Prazer reprimido é melhor do que sexo

O leitor já começa a pensar: “Lá vamos nós, mais uma crítica ácida à literatura enlatada das grandes editoras…”. Dessa vez, no entanto, não é bem assim. Por mais tentador seja atacar os grandes fenômenos editoriais e suas incansáveis campanhas de marketing, é preciso reconhecer pelo menos um aspecto positivo na histeria Crepúsculo, que tomou de assalto as nossas adolescentes apaixonadas.

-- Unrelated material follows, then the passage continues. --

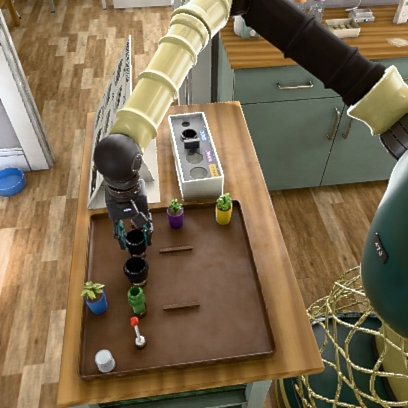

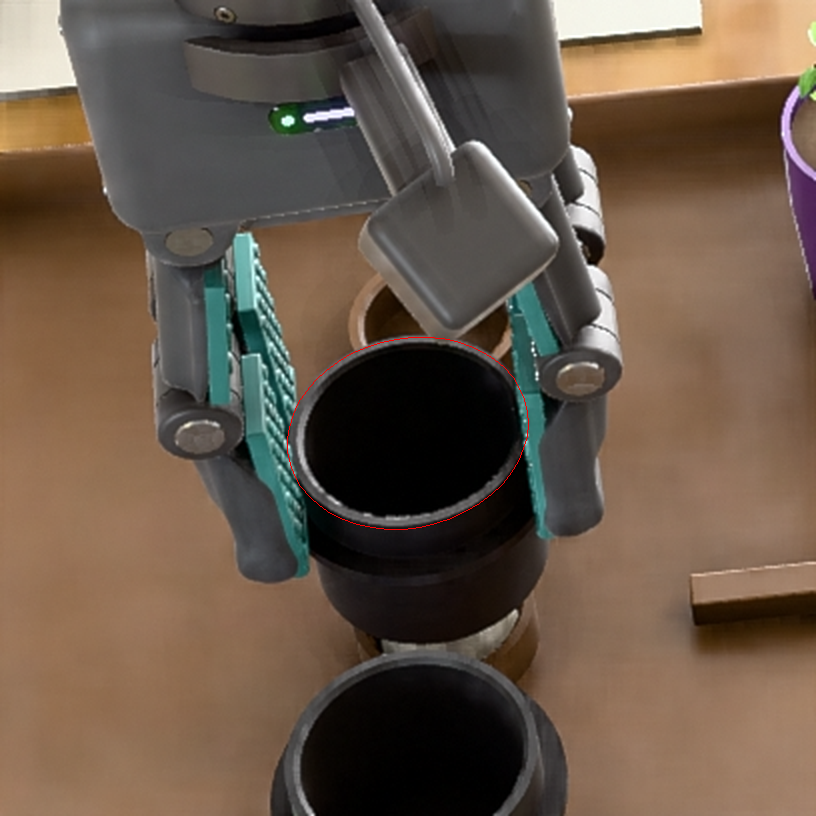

Em primeiro lugar, a bizarra saga se formou contra uma certa tendência comportamental. Visando estrategicamente um alvo específico (as garotas e seus primeiros anseios afetivos e carnais), é verdade, mas ainda assim em oposição à tendência liberal dominante na indústria cultural de hoje. Vide a recente produção infanto-juvenil, tomada por narrativas que pretendem falar abertamente sobre sexualidade e outros temas tabus – sempre em uma linguagem didática, edulcorada, falsamente descolada… Tudo muito bacana e politicamente correto, OK, mas ao mesmo tempo muito chato. Por sua vez, a mídia faz um apelo bombástico às púberes e inseguras excitações juvenis, expondo e promovendo por todos os lados corpos esculturais, cópulas perfeitas, de onde irradia um vazio e mecânico “go for it”.

Tanto na sua versão cinematográfica quanto literária, os vampiros puritanos de Stephenie Meyer correm na direção contrária. Baseados nos valores firmes de uma religião controversa, retardam a tão aguardada passagem à ação. Não sem sofrimento, aceitam interrupções anticlimáticas que, no fim, apenas prolongam o perigo prazeroso do sexo – para eles, uma energia quase sagrada. Surgem intermináveis negociações entre os corpos (o “eu quero, mas não posso” ou, mais grosseiramente, “dou ou não dou?”), que remetem a um tempo pré-educação sexual, quando o ato físico ainda possuía sua cota de mistério e transcendência. Afinal, como dizia Nelson Rodrigues: “Antigamente, a lua-de-mel era um banho de sangue”.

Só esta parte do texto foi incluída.